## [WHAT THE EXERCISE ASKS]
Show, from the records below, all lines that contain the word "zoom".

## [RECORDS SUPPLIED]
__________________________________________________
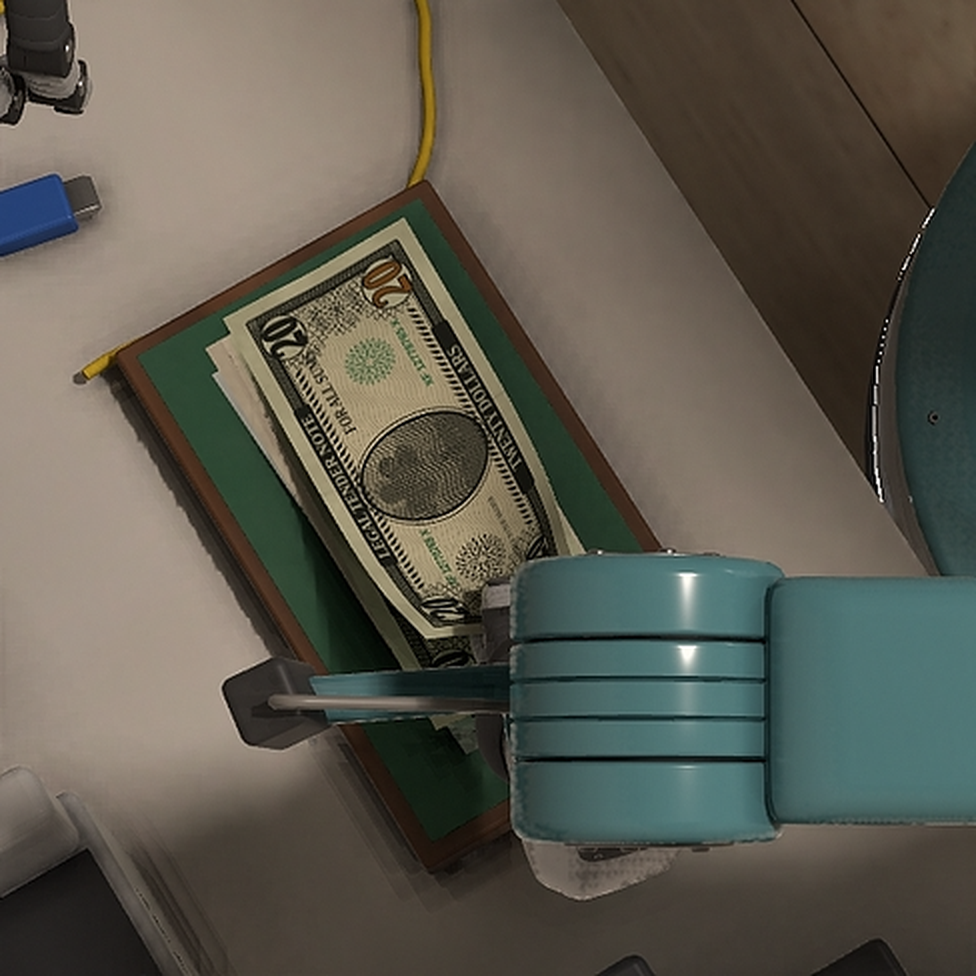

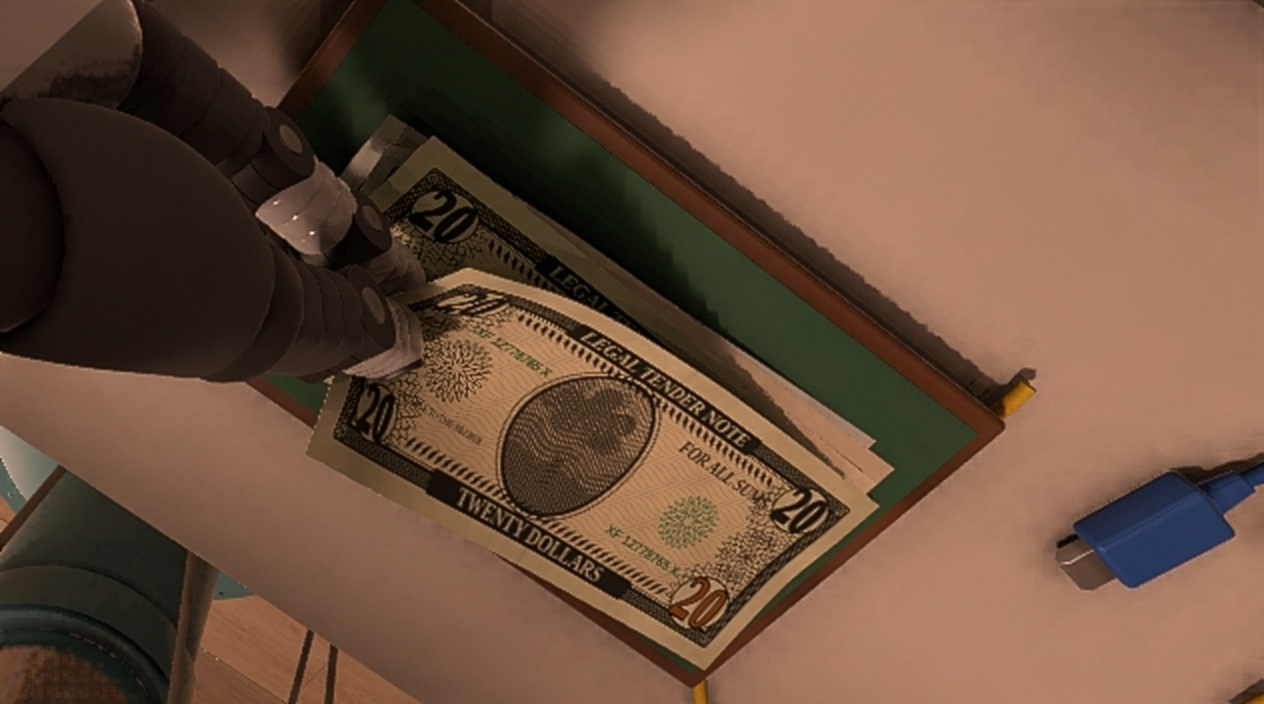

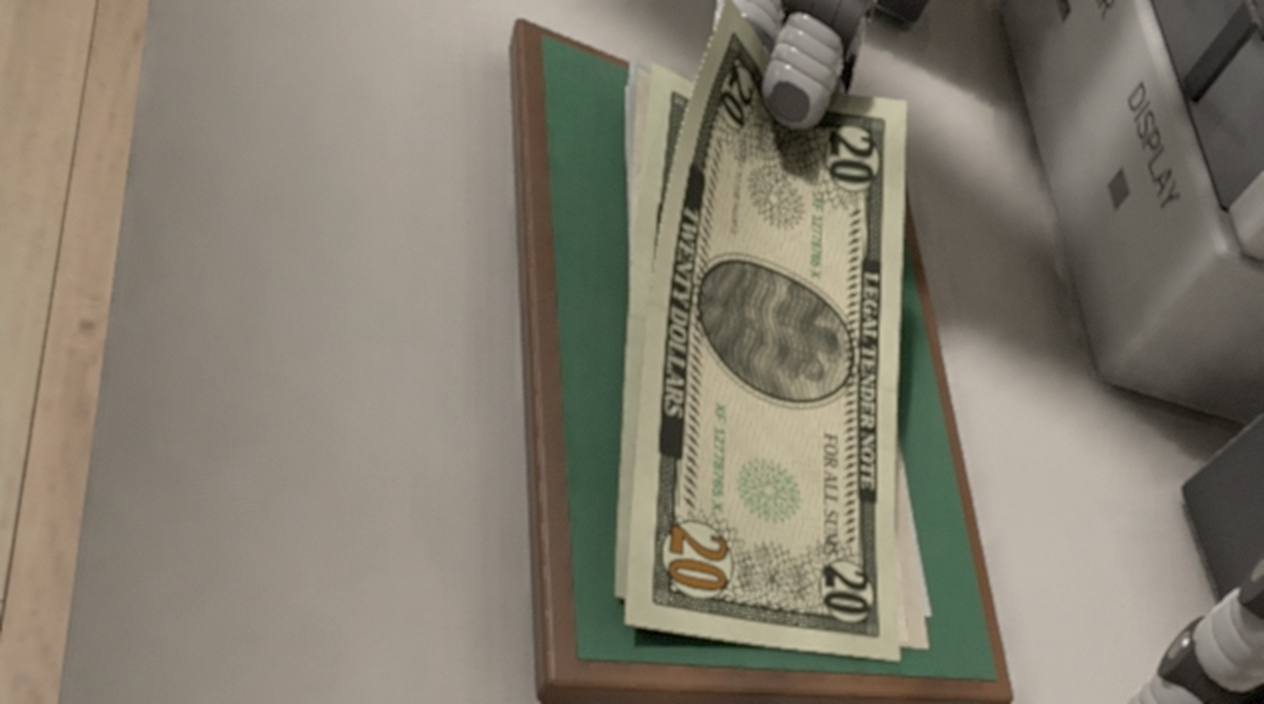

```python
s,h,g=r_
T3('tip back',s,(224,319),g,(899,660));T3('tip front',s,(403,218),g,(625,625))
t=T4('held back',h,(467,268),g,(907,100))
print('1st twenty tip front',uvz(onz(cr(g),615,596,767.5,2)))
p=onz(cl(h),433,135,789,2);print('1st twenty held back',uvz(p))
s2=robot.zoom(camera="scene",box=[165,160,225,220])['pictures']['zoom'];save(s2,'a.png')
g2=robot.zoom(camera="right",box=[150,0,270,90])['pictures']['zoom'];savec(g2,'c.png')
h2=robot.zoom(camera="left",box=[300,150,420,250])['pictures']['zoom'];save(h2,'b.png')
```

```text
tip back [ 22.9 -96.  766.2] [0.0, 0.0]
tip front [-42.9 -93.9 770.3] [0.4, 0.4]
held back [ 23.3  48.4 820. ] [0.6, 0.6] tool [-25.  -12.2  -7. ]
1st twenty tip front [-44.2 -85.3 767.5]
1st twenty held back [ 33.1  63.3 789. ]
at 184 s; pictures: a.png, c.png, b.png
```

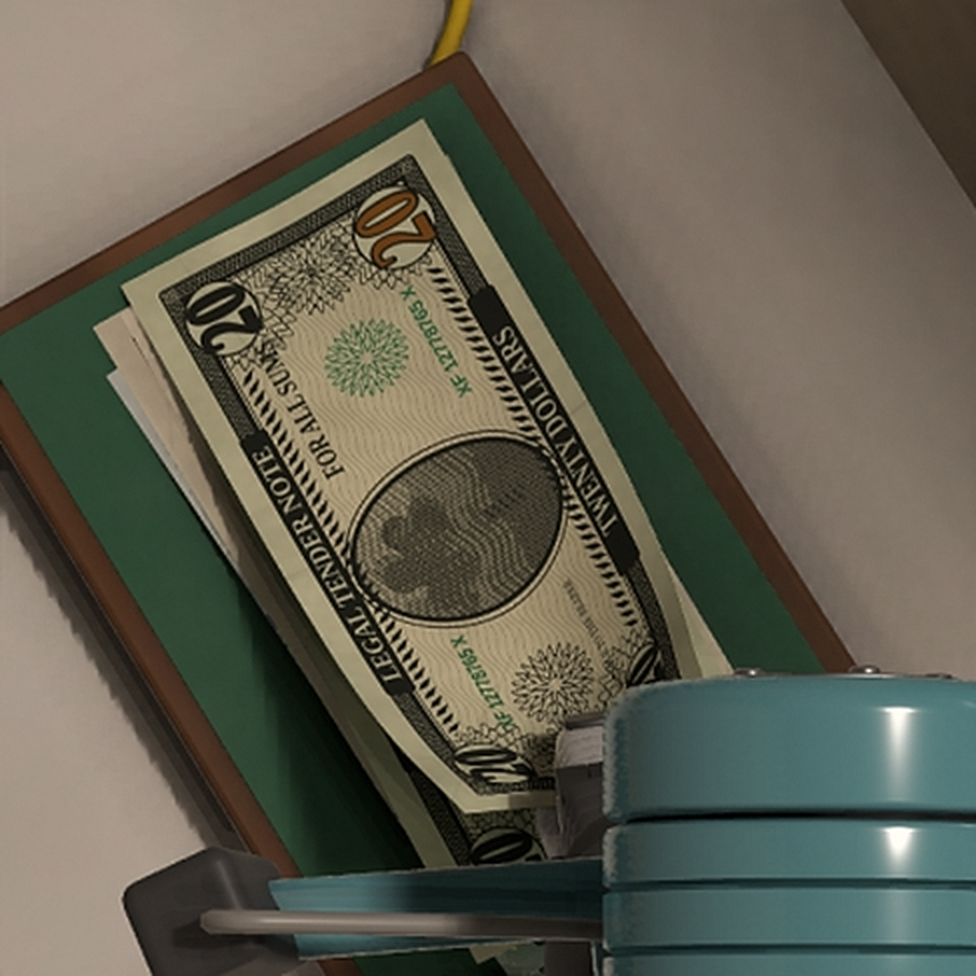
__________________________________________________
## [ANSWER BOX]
s2=robot.zoom(camera="scene",box=[165,160,225,220])['pictures']['zoom'];save(s2,'a.png')
g2=robot.zoom(camera="right",box=[150,0,270,90])['pictures']['zoom'];savec(g2,'c.png')
h2=robot.zoom(camera="left",box=[300,150,420,250])['pictures']['zoom'];save(h2,'b.png')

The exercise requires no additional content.